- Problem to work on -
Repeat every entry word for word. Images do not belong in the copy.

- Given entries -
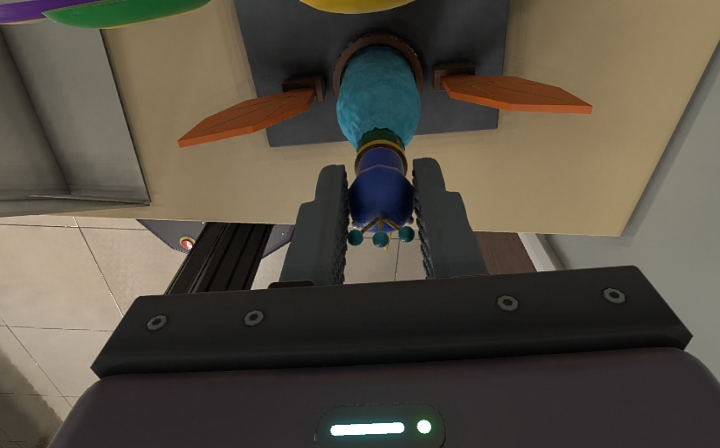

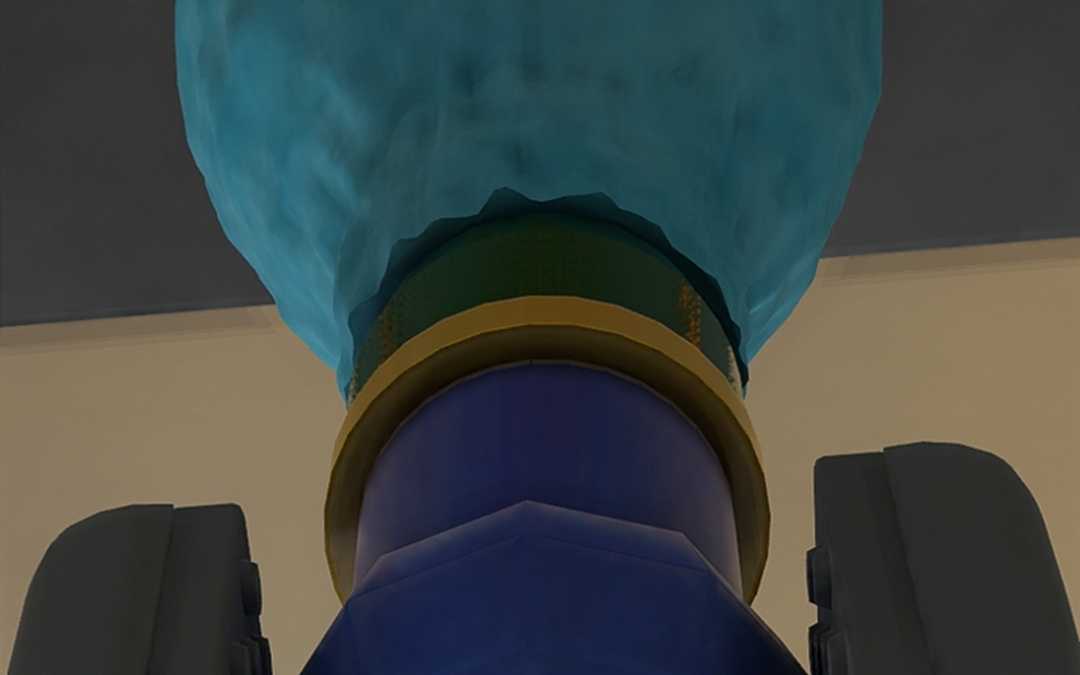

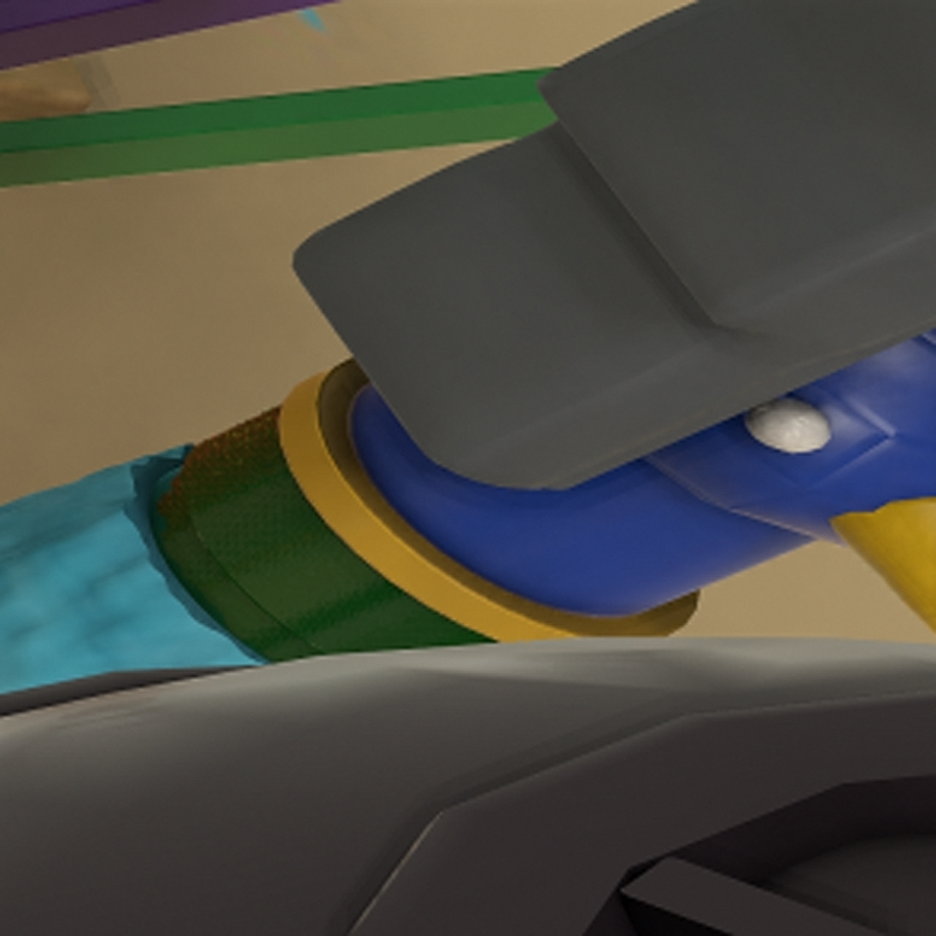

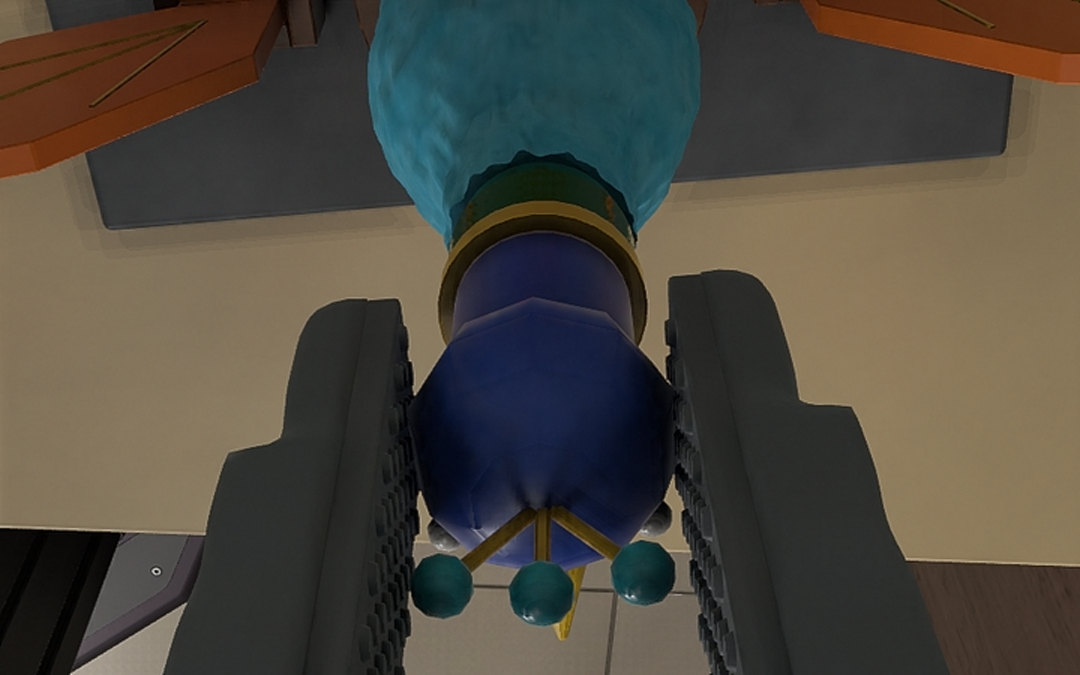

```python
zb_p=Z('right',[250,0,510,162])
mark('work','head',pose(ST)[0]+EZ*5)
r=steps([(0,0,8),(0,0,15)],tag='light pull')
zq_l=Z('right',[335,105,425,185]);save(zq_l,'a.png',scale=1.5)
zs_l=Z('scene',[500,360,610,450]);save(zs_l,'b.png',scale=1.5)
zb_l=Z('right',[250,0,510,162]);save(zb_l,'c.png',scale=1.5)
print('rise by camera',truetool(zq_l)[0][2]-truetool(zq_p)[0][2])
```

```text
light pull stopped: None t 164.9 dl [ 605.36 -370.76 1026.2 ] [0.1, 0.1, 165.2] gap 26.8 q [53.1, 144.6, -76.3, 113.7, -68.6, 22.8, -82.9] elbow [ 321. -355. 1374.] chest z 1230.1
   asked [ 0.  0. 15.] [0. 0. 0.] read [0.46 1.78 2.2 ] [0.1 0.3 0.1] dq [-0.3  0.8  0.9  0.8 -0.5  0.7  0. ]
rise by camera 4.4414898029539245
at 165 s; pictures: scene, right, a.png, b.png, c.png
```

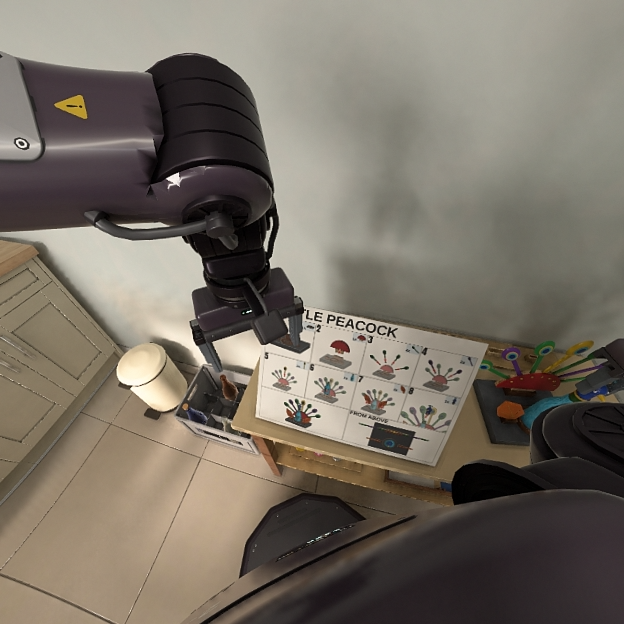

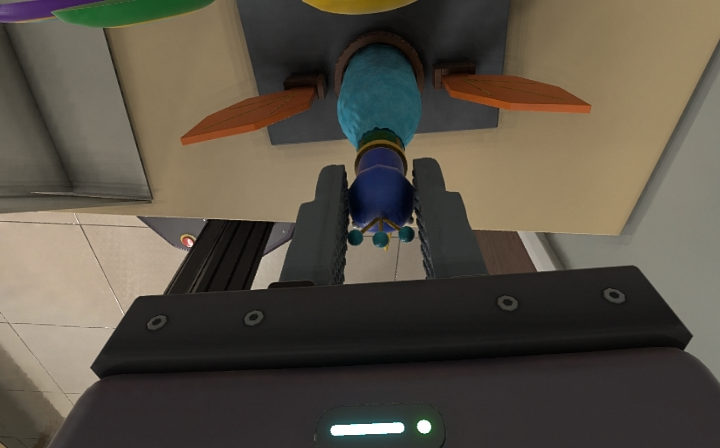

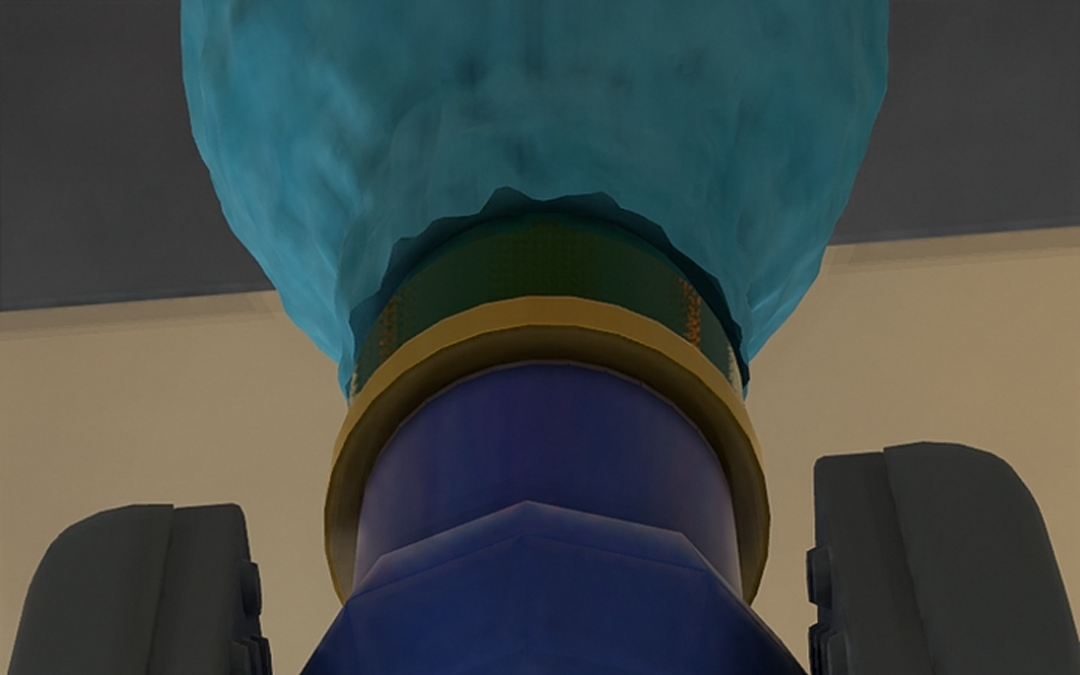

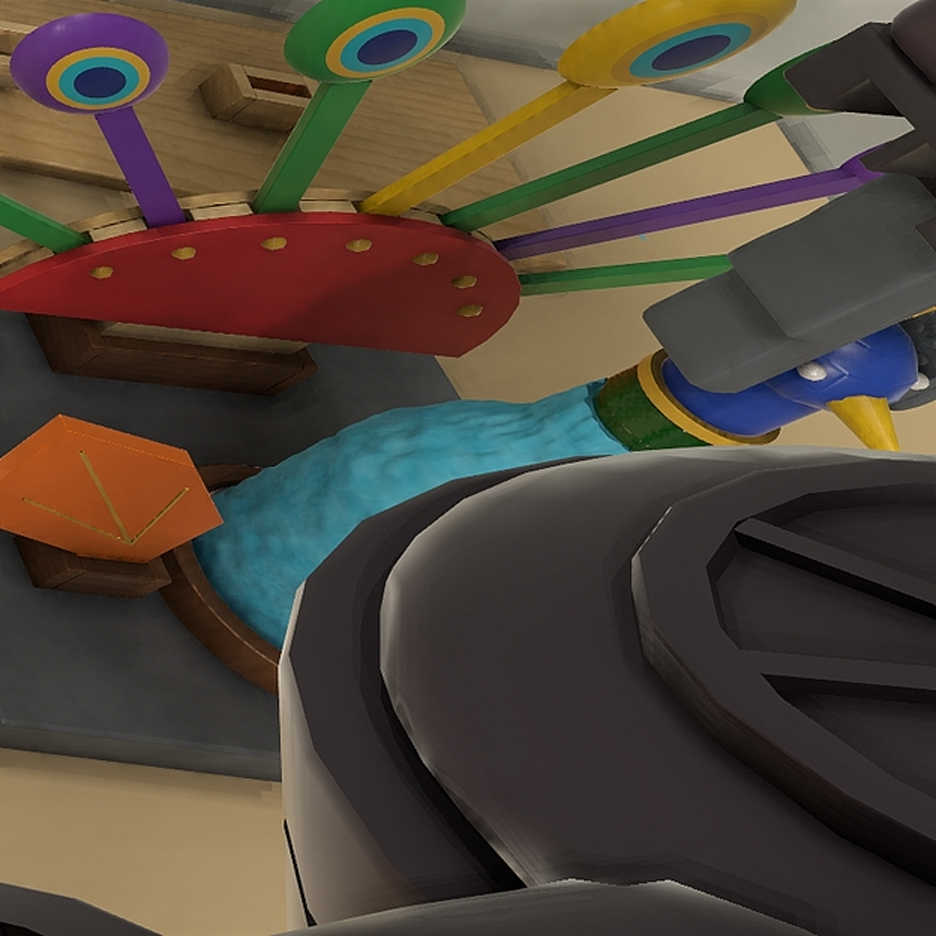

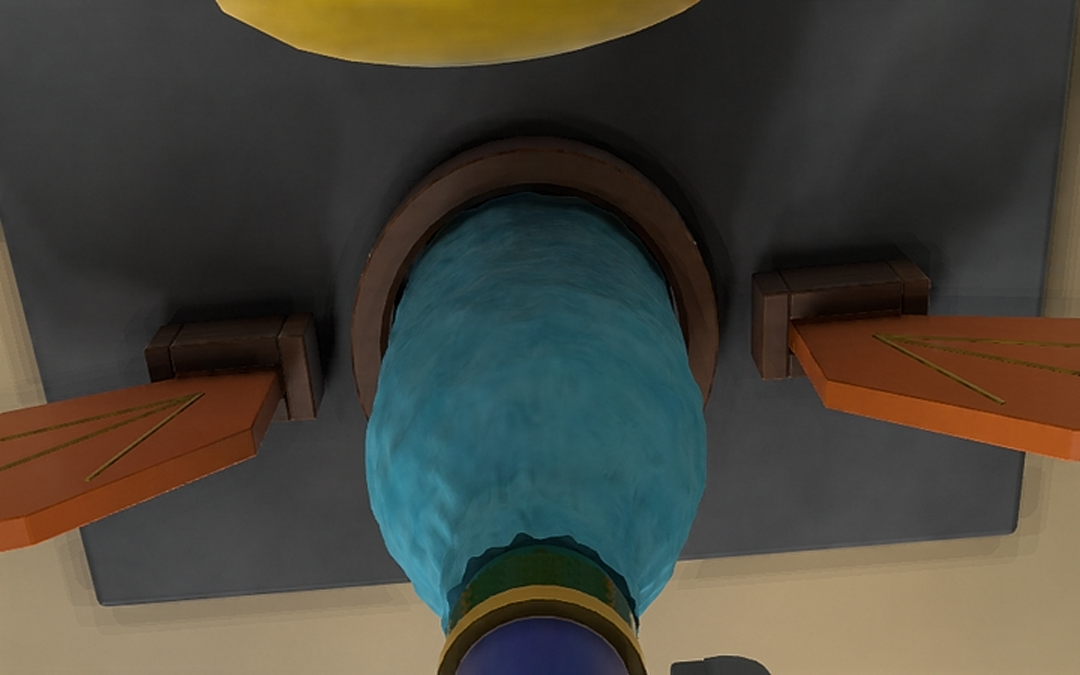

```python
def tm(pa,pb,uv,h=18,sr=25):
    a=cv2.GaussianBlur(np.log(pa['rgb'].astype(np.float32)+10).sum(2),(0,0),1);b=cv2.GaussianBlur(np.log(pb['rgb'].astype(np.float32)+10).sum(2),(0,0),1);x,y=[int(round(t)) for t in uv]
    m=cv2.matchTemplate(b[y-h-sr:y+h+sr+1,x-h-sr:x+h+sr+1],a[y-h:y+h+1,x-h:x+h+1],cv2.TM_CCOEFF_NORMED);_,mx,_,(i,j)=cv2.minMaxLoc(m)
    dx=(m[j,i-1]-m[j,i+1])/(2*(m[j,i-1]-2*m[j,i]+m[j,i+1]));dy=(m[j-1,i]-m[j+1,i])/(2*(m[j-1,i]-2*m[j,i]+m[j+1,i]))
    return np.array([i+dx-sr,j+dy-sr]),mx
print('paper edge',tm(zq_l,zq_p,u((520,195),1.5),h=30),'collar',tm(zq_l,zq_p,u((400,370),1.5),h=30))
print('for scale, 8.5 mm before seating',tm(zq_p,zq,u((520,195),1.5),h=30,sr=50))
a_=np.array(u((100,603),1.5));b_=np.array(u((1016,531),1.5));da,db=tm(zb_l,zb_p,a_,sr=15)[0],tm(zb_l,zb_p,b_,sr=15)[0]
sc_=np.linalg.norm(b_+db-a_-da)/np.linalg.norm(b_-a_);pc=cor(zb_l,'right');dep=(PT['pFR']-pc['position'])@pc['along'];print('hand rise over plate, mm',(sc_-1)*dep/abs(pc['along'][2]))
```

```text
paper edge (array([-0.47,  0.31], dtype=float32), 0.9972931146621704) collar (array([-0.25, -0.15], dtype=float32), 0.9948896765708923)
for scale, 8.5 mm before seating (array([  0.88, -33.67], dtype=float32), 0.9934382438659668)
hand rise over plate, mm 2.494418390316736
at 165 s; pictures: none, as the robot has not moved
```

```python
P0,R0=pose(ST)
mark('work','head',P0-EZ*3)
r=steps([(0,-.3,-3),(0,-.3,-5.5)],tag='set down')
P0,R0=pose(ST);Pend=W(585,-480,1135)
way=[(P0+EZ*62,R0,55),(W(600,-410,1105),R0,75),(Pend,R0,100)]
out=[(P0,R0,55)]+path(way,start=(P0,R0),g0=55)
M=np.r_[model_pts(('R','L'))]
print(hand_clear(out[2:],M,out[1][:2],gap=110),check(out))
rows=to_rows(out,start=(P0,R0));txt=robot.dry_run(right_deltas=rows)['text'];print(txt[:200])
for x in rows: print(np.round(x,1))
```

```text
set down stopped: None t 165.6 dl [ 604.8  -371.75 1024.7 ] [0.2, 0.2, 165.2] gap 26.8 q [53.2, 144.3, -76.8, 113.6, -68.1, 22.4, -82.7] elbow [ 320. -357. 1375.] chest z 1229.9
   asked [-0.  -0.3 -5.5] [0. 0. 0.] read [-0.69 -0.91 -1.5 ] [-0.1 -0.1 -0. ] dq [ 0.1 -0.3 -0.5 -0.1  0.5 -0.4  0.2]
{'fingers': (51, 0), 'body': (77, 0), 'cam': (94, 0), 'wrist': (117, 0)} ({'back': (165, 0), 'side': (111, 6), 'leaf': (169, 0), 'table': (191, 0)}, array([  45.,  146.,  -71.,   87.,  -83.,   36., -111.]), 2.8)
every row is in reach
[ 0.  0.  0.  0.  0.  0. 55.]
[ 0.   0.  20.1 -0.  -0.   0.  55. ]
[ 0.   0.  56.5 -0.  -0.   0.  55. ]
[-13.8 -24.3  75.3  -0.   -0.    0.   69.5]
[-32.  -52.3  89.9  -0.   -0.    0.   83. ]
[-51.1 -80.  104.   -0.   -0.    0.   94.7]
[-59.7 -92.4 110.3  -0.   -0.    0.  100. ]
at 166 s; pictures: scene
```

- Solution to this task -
```python
zb_p=Z('right',[250,0,510,162])
mark('work','head',pose(ST)[0]+EZ*5)
r=steps([(0,0,8),(0,0,15)],tag='light pull')
zq_l=Z('right',[335,105,425,185]);save(zq_l,'a.png',scale=1.5)
zs_l=Z('scene',[500,360,610,450]);save(zs_l,'b.png',scale=1.5)
zb_l=Z('right',[250,0,510,162]);save(zb_l,'c.png',scale=1.5)
print('rise by camera',truetool(zq_l)[0][2]-truetool(zq_p)[0][2])
```

```text
light pull stopped: None t 164.9 dl [ 605.36 -370.76 1026.2 ] [0.1, 0.1, 165.2] gap 26.8 q [53.1, 144.6, -76.3, 113.7, -68.6, 22.8, -82.9] elbow [ 321. -355. 1374.] chest z 1230.1
   asked [ 0.  0. 15.] [0. 0. 0.] read [0.46 1.78 2.2 ] [0.1 0.3 0.1] dq [-0.3  0.8  0.9  0.8 -0.5  0.7  0. ]
rise by camera 4.4414898029539245
at 165 s; pictures: scene, right, a.png, b.png, c.png
```






```python
def tm(pa,pb,uv,h=18,sr=25):
    a=cv2.GaussianBlur(np.log(pa['rgb'].astype(np.float32)+10).sum(2),(0,0),1);b=cv2.GaussianBlur(np.log(pb['rgb'].astype(np.float32)+10).sum(2),(0,0),1);x,y=[int(round(t)) for t in uv]
    m=cv2.matchTemplate(b[y-h-sr:y+h+sr+1,x-h-sr:x+h+sr+1],a[y-h:y+h+1,x-h:x+h+1],cv2.TM_CCOEFF_NORMED);_,mx,_,(i,j)=cv2.minMaxLoc(m)
    dx=(m[j,i-1]-m[j,i+1])/(2*(m[j,i-1]-2*m[j,i]+m[j,i+1]));dy=(m[j-1,i]-m[j+1,i])/(2*(m[j-1,i]-2*m[j,i]+m[j+1,i]))
    return np.array([i+dx-sr,j+dy-sr]),mx
print('paper edge',tm(zq_l,zq_p,u((520,195),1.5),h=30),'collar',tm(zq_l,zq_p,u((400,370),1.5),h=30))
print('for scale, 8.5 mm before seating',tm(zq_p,zq,u((520,195),1.5),h=30,sr=50))
a_=np.array(u((100,603),1.5));b_=np.array(u((1016,531),1.5));da,db=tm(zb_l,zb_p,a_,sr=15)[0],tm(zb_l,zb_p,b_,sr=15)[0]
sc_=np.linalg.norm(b_+db-a_-da)/np.linalg.norm(b_-a_);pc=cor(zb_l,'right');dep=(PT['pFR']-pc['position'])@pc['along'];print('hand rise over plate, mm',(sc_-1)*dep/abs(pc['along'][2]))
```

```text
paper edge (array([-0.47,  0.31], dtype=float32), 0.9972931146621704) collar (array([-0.25, -0.15], dtype=float32), 0.9948896765708923)
for scale, 8.5 mm before seating (array([  0.88, -33.67], dtype=float32), 0.9934382438659668)
hand rise over plate, mm 2.494418390316736
at 165 s; pictures: none, as the robot has not moved
```

```python
P0,R0=pose(ST)
mark('work','head',P0-EZ*3)
r=steps([(0,-.3,-3),(0,-.3,-5.5)],tag='set down')
P0,R0=pose(ST);Pend=W(585,-480,1135)
way=[(P0+EZ*62,R0,55),(W(600,-410,1105),R0,75),(Pend,R0,100)]
out=[(P0,R0,55)]+path(way,start=(P0,R0),g0=55)
M=np.r_[model_pts(('R','L'))]
print(hand_clear(out[2:],M,out[1][:2],gap=110),check(out))
rows=to_rows(out,start=(P0,R0));txt=robot.dry_run(right_deltas=rows)['text'];print(txt[:200])
for x in rows: print(np.round(x,1))
```

```text
set down stopped: None t 165.6 dl [ 604.8  -371.75 1024.7 ] [0.2, 0.2, 165.2] gap 26.8 q [53.2, 144.3, -76.8, 113.6, -68.1, 22.4, -82.7] elbow [ 320. -357. 1375.] chest z 1229.9
   asked [-0.  -0.3 -5.5] [0. 0. 0.] read [-0.69 -0.91 -1.5 ] [-0.1 -0.1 -0. ] dq [ 0.1 -0.3 -0.5 -0.1  0.5 -0.4  0.2]
{'fingers': (51, 0), 'body': (77, 0), 'cam': (94, 0), 'wrist': (117, 0)} ({'back': (165, 0), 'side': (111, 6), 'leaf': (169, 0), 'table': (191, 0)}, array([  45.,  146.,  -71.,   87.,  -83.,   36., -111.]), 2.8)
every row is in reach
[ 0.  0.  0.  0.  0.  0. 55.]
[ 0.   0.  20.1 -0.  -0.   0.  55. ]
[ 0.   0.  56.5 -0.  -0.   0.  55. ]
[-13.8 -24.3  75.3  -0.   -0.    0.   69.5]
[-32.  -52.3  89.9  -0.   -0.    0.   83. ]
[-51.1 -80.  104.   -0.   -0.    0.   94.7]
[-59.7 -92.4 110.3  -0.   -0.    0.  100. ]
at 166 s; pictures: scene
```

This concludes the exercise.